While every organization has different strategies to increase its supply chain resilience, Gilson lists nine potential approaches, many of which involve an investment in newer technologies:
- Diversification of supply base built on geographies and number of suppliers
- On-shoring/re-shoring manufacturing and supply base
- Maintaining buffer capacity in the form of underutilized production facilities or inventory more than safety stock requirements
- Improving collaboration and data sharing across the end-to-end supply chain to improve visibility, lead time, and responsiveness
- Consolidation of systems, processes and data into a single integrated landscape, which provides the critical foundation for improved analytics, integrated and predictive planning, automation, and AI
- Strategic inventory management and real-time inventory tracking to provide transparency of suppliers’ and customers’ inventory positions
- Improve forecasting accuracy and increase planning horizon augmented by AI to reduce the time to generate a forecast and extend the planning horizon
- Empower employees with real-time data, analytics, and recommendations for swift, informed decisions
- Implementing highly scalable solutions to handle complex value chains efficiently
The challenges
However, Gilson points out that CPG companies often put off many of these approaches for later as they juggle multiple competing priorities, such as product innovation, market share growth, profitability, product quality, data security, employee engagement, customer experience, cost management, and sustainability.
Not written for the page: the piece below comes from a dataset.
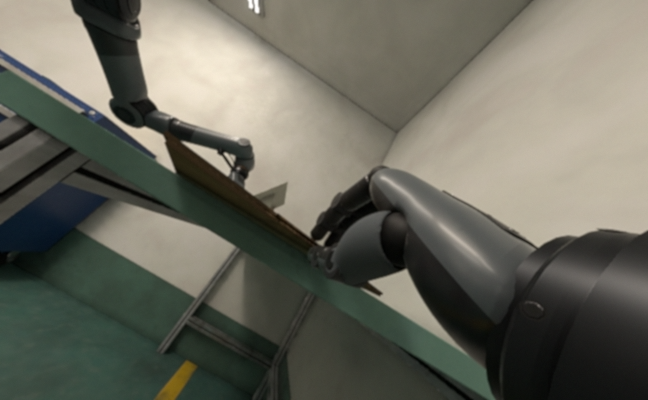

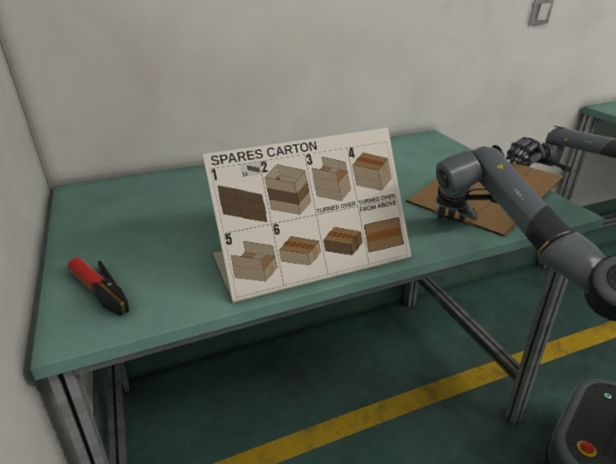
Additionally, they face cultural resistance to change and technical debt, which can hinder their digital transformation efforts.
For organizations just starting out on their digital journey, Gilson says, “Implementing and leveraging new technologies like AI, RPA, and Analytics on top of obsolete technology stacks is difficult at best, often leading to missed expectations, inflated costs, and a “fragile” solution. Securing these obsolete systems becomes more difficult and costly every year, thereby exacerbating risk.”
In contrast, starting with a modern ERP like SAP S/4HANA and supply chain planning solutions like SAP IBP creates the foundation for leveraging advanced capabilities like AI to build supply chain resilience.
Using AI to harness supply chains
Johann Heydenrych, SVP Advisory and COO, NTT DATA Business Solutions-US, lists the following steps for mid-sized CPG companies to leverage AI for a more resilient and agile supply chain:
Pilot projects: Start with small-scale AI pilot projects to test and refine the approach before scaling up to understand the supply chain’s specific needs and challenges.
Data integration: Ensure seamless integration of AI with existing systems to enable real-time data access and analytics by consolidating data from various sources and ensuring data quality.
Employee training: Invest in training employees to use AI tools effectively. This includes technical training and change management to address resistance to new technologies.
Continuous monitoring and optimization: Regularly monitor and update AI models and algorithms based on new data and insights to ensure they continue to deliver value.
Collaboration and compliance: Foster collaboration across functions and organizations and ensure compliance with regulatory requirements for a holistic approach to supply chain management.
“By following these steps, mid-sized companies can harness the power of AI to build a more resilient and agile supply chain and pave the way for a more efficient and sustainable future,” Gilson concludes.